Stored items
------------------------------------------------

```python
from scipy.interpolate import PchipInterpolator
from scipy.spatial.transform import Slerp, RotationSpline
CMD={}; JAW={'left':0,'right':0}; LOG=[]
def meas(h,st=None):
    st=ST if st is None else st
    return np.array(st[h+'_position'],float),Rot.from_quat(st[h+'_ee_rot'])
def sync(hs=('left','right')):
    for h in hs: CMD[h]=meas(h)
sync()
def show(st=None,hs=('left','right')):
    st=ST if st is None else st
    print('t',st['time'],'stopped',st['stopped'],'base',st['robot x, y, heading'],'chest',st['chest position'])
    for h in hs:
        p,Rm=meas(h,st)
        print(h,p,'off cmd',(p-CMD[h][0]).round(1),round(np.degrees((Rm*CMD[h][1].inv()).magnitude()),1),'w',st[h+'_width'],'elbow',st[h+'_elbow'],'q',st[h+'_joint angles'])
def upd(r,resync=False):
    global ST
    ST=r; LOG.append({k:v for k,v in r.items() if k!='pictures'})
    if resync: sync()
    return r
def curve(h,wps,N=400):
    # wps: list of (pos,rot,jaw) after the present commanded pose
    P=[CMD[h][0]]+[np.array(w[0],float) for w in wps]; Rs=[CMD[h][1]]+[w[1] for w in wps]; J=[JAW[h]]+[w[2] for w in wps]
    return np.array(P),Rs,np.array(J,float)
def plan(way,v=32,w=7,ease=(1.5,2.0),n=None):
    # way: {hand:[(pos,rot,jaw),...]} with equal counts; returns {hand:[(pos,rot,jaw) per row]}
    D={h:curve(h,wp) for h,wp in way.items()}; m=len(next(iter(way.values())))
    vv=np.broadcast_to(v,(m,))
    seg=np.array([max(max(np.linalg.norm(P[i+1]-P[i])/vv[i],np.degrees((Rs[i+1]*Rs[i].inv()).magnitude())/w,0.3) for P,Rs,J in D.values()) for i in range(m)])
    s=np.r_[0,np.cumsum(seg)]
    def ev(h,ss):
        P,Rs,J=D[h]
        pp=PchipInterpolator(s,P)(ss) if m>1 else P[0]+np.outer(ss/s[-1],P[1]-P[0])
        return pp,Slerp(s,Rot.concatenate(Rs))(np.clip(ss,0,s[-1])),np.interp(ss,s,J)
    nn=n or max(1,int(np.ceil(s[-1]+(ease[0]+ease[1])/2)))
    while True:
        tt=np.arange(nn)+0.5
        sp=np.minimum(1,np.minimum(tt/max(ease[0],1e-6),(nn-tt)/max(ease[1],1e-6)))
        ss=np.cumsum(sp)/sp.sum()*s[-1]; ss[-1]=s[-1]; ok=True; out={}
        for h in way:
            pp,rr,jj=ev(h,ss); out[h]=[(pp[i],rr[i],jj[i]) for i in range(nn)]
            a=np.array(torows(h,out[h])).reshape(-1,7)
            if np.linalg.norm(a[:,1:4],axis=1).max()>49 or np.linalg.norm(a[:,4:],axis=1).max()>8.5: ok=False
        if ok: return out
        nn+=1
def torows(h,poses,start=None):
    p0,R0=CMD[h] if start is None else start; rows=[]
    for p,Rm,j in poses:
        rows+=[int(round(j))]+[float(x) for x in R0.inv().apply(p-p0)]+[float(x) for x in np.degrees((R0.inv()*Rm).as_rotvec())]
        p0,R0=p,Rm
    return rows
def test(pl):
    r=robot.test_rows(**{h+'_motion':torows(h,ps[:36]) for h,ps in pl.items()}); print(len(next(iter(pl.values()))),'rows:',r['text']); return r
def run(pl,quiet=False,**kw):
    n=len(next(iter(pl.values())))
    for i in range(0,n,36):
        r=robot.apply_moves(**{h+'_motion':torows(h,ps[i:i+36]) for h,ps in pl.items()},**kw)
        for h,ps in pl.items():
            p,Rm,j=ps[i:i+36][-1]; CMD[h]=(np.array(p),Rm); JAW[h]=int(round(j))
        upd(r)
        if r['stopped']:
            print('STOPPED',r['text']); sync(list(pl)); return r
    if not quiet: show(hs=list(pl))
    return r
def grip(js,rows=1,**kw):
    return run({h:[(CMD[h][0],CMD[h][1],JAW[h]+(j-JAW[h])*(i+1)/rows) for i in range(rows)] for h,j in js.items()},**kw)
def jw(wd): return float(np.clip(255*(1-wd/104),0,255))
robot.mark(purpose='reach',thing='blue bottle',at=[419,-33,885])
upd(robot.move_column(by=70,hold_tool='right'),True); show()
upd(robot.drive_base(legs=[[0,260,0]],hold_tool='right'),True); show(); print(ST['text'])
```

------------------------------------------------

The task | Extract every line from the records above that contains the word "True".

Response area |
    while True:
        ss=np.cumsum(sp)/sp.sum()*s[-1]; ss[-1]=s[-1]; ok=True; out={}
upd(robot.move_column(by=70,hold_tool='right'),True); show()
upd(robot.drive_base(legs=[[0,260,0]],hold_tool='right'),True); show(); print(ST['text'])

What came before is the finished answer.